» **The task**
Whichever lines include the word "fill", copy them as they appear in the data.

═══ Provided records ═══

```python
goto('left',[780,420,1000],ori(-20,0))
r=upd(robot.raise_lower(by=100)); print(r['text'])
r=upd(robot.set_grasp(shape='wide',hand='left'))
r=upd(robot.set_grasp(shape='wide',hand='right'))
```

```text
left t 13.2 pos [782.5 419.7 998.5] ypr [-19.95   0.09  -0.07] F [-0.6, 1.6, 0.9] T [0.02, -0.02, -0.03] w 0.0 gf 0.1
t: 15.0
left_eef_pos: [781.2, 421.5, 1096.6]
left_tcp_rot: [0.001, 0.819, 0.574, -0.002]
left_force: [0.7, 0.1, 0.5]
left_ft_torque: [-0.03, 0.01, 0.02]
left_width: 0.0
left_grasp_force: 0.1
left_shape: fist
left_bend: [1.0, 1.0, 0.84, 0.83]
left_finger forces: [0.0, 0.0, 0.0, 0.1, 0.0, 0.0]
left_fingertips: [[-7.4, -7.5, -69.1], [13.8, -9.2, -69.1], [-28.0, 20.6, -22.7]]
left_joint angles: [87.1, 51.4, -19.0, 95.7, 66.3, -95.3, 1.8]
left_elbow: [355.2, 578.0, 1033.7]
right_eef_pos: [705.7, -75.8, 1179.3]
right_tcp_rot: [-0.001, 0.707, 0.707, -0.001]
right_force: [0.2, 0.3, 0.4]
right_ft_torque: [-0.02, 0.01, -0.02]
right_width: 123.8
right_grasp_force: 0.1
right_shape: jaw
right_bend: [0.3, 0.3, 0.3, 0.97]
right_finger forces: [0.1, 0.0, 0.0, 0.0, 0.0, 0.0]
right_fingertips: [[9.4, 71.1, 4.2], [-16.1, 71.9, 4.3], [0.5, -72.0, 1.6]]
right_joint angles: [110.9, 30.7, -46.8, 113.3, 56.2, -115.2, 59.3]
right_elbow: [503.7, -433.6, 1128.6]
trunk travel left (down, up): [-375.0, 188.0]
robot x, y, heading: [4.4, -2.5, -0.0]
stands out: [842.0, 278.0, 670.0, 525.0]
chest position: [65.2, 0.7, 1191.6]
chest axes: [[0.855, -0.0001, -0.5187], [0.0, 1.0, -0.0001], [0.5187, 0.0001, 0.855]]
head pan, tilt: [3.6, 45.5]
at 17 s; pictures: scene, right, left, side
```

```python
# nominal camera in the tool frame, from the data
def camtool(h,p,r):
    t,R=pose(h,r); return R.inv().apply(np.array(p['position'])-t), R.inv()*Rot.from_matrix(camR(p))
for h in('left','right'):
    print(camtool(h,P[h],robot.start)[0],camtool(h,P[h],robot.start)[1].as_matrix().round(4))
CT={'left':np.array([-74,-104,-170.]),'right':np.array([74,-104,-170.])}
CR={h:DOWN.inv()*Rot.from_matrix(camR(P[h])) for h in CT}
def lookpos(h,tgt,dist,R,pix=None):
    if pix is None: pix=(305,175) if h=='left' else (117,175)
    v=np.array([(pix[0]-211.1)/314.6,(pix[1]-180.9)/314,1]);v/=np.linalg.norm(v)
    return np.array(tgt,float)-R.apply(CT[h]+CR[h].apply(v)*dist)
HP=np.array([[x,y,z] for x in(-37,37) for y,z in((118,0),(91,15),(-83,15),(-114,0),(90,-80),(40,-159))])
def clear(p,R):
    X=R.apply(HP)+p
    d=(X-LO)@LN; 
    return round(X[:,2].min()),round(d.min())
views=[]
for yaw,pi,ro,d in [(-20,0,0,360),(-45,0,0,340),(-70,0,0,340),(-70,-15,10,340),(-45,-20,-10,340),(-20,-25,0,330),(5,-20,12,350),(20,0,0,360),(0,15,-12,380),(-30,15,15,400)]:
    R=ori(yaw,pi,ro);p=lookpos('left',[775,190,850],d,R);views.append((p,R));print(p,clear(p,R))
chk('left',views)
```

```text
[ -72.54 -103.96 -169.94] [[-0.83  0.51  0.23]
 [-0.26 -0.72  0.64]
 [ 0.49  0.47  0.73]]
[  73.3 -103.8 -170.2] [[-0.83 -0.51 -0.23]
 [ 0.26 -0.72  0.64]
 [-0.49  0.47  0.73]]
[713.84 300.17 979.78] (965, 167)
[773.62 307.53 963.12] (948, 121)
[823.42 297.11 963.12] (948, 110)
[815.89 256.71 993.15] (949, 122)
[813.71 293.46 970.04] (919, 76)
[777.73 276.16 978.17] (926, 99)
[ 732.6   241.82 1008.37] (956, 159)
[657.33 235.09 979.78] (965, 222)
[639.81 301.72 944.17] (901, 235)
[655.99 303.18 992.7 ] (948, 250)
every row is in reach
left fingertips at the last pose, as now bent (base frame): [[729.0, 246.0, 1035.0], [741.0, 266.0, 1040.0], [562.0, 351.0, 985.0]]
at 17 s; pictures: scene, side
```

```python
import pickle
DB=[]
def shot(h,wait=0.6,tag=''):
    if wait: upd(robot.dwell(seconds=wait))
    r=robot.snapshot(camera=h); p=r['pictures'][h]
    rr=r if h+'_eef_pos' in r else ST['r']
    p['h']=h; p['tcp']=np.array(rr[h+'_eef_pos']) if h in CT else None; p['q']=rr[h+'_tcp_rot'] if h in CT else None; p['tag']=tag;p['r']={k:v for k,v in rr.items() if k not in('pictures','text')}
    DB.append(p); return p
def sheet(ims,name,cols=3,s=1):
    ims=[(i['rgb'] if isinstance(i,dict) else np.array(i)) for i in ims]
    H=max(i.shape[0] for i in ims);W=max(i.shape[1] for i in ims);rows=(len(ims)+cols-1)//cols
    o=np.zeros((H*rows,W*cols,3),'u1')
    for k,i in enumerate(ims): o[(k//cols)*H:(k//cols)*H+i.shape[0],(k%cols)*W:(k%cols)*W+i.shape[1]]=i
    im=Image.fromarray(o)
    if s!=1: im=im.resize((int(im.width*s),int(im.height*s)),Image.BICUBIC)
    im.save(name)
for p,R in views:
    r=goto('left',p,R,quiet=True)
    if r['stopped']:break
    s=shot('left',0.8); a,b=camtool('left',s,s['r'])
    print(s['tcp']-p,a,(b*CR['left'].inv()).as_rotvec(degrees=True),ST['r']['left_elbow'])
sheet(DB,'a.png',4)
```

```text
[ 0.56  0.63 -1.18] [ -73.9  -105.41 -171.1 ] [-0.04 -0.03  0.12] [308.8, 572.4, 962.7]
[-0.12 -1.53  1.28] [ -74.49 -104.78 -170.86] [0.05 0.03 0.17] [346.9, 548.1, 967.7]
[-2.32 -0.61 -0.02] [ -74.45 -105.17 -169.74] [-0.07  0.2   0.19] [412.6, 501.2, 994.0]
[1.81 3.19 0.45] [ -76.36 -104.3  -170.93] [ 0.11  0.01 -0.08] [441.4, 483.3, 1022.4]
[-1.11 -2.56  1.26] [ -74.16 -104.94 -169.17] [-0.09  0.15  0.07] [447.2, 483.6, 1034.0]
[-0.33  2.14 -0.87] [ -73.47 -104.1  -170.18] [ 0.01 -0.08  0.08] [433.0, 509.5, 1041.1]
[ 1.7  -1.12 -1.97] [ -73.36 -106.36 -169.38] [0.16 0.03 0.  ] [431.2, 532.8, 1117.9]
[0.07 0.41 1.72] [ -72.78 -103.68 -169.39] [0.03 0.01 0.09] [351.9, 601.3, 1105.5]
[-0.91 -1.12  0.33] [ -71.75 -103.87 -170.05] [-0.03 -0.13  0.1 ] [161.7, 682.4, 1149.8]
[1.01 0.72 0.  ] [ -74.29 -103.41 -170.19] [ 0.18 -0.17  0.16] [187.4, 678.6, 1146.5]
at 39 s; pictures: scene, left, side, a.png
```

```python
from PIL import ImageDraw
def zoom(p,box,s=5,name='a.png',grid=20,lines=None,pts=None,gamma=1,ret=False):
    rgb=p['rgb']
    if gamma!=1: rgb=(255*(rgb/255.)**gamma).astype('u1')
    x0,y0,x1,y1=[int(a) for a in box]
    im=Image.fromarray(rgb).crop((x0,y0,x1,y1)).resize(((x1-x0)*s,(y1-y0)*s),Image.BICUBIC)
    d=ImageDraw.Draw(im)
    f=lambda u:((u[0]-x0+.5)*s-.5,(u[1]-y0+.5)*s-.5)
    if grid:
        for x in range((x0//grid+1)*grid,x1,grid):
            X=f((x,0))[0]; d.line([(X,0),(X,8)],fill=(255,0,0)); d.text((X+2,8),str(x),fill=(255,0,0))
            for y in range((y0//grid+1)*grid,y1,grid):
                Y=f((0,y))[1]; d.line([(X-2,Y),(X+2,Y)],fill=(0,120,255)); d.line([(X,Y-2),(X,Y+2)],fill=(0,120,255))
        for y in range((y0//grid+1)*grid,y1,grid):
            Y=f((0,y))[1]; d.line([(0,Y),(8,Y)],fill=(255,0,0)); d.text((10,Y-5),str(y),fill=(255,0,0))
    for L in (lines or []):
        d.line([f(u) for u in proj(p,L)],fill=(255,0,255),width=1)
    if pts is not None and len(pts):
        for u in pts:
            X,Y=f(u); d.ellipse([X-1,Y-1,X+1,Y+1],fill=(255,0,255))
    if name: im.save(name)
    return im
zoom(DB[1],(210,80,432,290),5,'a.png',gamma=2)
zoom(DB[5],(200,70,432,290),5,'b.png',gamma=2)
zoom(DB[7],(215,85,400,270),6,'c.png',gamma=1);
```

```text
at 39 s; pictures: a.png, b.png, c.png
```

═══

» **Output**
            X=f((x,0))[0]; d.line([(X,0),(X,8)],fill=(255,0,0)); d.text((X+2,8),str(x),fill=(255,0,0))
                Y=f((0,y))[1]; d.line([(X-2,Y),(X+2,Y)],fill=(0,120,255)); d.line([(X,Y-2),(X,Y+2)],fill=(0,120,255))
            Y=f((0,y))[1]; d.line([(0,Y),(8,Y)],fill=(255,0,0)); d.text((10,Y-5),str(y),fill=(255,0,0))
        d.line([f(u) for u in proj(p,L)],fill=(255,0,255),width=1)
            X,Y=f(u); d.ellipse([X-1,Y-1,X+1,Y+1],fill=(255,0,255))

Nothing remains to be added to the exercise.